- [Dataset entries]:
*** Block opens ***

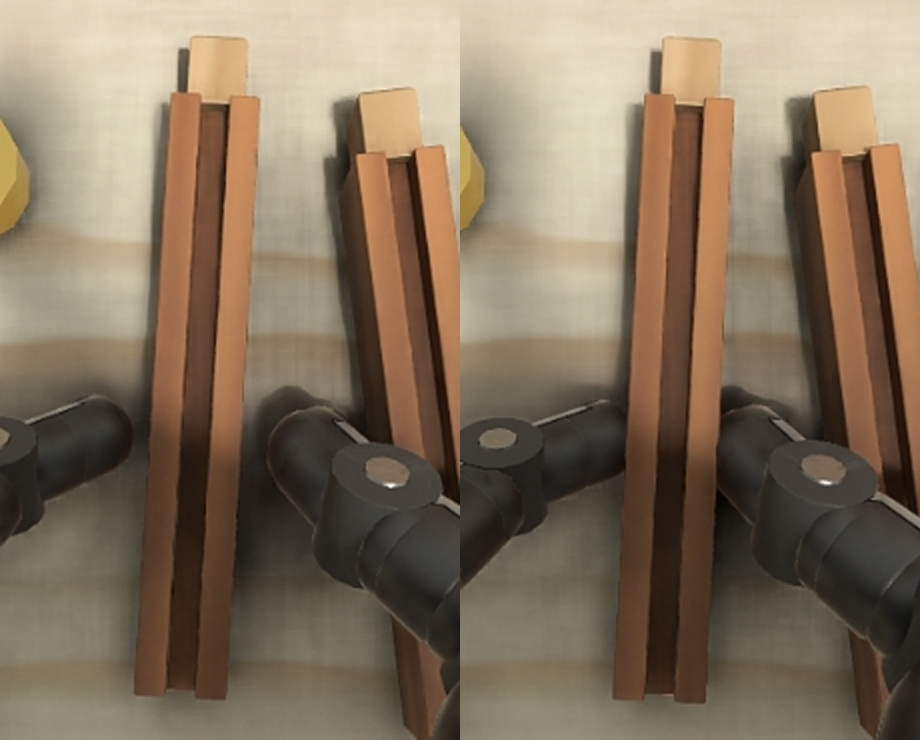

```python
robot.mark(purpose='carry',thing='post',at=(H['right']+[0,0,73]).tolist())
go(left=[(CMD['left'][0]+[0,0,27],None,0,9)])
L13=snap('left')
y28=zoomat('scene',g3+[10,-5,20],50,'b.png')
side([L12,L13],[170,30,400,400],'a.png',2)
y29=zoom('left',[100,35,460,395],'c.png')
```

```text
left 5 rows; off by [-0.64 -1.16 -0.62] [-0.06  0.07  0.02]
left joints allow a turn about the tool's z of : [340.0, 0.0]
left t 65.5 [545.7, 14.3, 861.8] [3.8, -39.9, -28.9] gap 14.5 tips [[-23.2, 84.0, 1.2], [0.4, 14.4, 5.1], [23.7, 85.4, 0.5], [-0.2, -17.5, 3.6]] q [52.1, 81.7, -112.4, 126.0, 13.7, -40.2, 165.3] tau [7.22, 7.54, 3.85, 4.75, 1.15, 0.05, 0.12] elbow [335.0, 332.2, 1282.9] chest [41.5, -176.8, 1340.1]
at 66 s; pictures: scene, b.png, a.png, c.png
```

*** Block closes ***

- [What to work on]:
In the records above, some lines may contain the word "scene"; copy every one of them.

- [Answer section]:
y28=zoomat('scene',g3+[10,-5,20],50,'b.png')
at 66 s; pictures: scene, b.png, a.png, c.png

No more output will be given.